Таким образом, у пациентки с впервые выявленным РШМ в эритроцитарной взвеси не наблюдалось безусловного отсутствия продуктов амплификации с праймерами для ДНК L1 ВПЧ и подтвердилось наличие генов β-глобина генома человека. Так как в эритроцитарной взвеси, обработанной трипсином, присутствие продуктов амплификации изучаемых генов исходной ДНК не было подтверждено, можно предположить, что циркулирующая ДНК, которая может быть маркером РШМ, прикреплена к поверхности эритроцитов с помощью рецепторов.

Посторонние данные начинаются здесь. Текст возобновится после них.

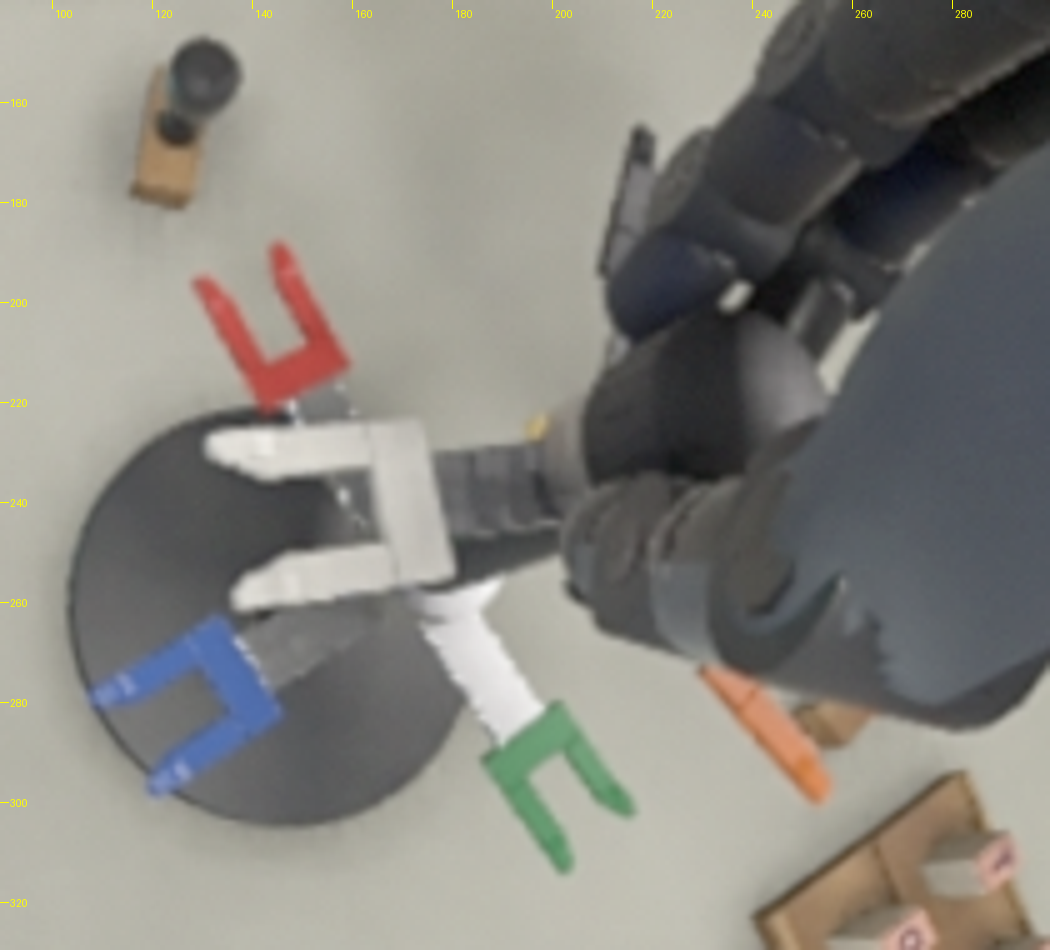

Возможность прикрепления ДНК, в том числе опухолевой ДНК, к поверхности эритроцитов была обсуждена выше. Однако в этом эксперименте ДНК, пусть даже в которой не произошла детекция изучаемых генов, была обнаружена в эритроцитарной взвеси после обработки ее трипсином. Мы упомянули в самом начале раздела, что ДНК была выявлена в этом образце в достаточной концентрации, и это будет являться предметом обсуждения для продолжения исследования. Вероятно, обнаружение ДНК в эритроцитарной взвеси после обработки ее трипсином связано с неспецифическим связыванием ДНК с поверхностью эритроцитов. Во всяком случае, на примере ядерных клеток в исследовании Д.Н. Беляева показана адсорбция фаговой и плазмидной ДНК к мышиным фибробластам и клеткам миеломы, при этом дополнительная предобработка клеток трипсином не влияла на эффективность адсорбции ДНК [30].

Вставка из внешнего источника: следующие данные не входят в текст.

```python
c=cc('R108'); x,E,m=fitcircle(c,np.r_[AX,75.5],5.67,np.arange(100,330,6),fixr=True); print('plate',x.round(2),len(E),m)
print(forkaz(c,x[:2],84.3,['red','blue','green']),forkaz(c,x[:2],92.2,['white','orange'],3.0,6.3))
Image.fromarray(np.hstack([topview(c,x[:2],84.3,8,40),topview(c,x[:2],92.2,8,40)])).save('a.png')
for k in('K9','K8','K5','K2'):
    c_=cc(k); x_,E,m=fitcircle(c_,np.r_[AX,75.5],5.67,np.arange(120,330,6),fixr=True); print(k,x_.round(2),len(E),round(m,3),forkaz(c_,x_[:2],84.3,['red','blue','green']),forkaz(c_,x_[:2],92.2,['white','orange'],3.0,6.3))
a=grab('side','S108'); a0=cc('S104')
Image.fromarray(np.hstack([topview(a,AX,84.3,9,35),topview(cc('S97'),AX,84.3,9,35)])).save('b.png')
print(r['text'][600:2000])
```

Заключение. Конечно, наше исследование имеет ограничения – мы не исключаем технических ошибок. Поэтому исследование должно быть расширено – требуется большее количество пациенток как с РШМ, так и с неоплазиями шейки матки и здоровых пациенток. Важным сейчас для продолжения исследования представляется использование других праймеров для ДНК ВПЧ и ДНК человека наряду с использованными в этой работе. Также необходимо собрать более широкую личную, в том числе медицинскую, информацию о пациентках.

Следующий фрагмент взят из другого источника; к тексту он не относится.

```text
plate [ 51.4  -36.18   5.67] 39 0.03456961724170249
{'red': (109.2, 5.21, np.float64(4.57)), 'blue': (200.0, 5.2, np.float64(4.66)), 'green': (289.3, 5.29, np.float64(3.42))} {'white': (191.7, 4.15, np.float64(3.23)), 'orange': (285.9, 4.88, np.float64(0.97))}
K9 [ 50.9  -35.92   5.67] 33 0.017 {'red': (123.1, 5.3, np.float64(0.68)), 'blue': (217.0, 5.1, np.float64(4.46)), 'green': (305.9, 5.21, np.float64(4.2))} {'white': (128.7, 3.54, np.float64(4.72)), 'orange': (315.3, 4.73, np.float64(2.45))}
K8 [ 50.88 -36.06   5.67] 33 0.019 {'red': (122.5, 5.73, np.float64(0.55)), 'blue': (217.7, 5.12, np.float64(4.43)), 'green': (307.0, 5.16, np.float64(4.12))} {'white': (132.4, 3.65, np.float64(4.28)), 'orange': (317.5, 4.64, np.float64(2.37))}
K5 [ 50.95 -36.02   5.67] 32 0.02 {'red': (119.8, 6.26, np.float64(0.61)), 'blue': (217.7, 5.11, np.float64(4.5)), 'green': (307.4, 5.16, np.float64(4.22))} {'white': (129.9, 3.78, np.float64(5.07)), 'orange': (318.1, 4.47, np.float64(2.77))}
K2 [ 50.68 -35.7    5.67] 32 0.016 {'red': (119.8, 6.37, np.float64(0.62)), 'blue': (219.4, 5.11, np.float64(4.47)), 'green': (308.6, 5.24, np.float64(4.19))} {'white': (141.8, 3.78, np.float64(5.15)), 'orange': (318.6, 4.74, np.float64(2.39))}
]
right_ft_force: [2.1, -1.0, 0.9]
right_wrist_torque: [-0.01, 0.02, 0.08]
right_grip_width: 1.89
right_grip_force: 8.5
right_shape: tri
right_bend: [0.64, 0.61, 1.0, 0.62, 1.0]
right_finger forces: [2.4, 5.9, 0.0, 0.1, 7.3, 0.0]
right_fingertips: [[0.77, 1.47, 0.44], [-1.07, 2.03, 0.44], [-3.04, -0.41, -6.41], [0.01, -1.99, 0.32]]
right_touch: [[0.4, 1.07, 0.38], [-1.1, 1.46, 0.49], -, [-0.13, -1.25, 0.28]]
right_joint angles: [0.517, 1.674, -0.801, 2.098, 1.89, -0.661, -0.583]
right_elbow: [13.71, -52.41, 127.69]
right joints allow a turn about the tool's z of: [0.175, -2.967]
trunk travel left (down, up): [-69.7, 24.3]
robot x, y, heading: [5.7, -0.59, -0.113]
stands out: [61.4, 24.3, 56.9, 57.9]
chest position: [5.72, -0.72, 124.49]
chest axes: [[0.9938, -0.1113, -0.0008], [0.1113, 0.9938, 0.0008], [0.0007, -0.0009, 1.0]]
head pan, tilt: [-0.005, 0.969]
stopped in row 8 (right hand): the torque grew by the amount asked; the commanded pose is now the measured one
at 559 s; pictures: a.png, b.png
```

Тем не менее, наша стартовая экспериментальная работа показала, что исследование по обнаружению в безъядерных фракциях крови фрагментов циркулирующей ДНК с помощью ПЦР-РВ с использованием доступных праймеров для ДНК ВПЧ и ДНК человека должно быть продолжено. Такое исследование может лечь в основу создания доступного по стоимости и легко воспроизводимого малоинвазивного молекулярно-генетического теста для раннего выявления РШМ.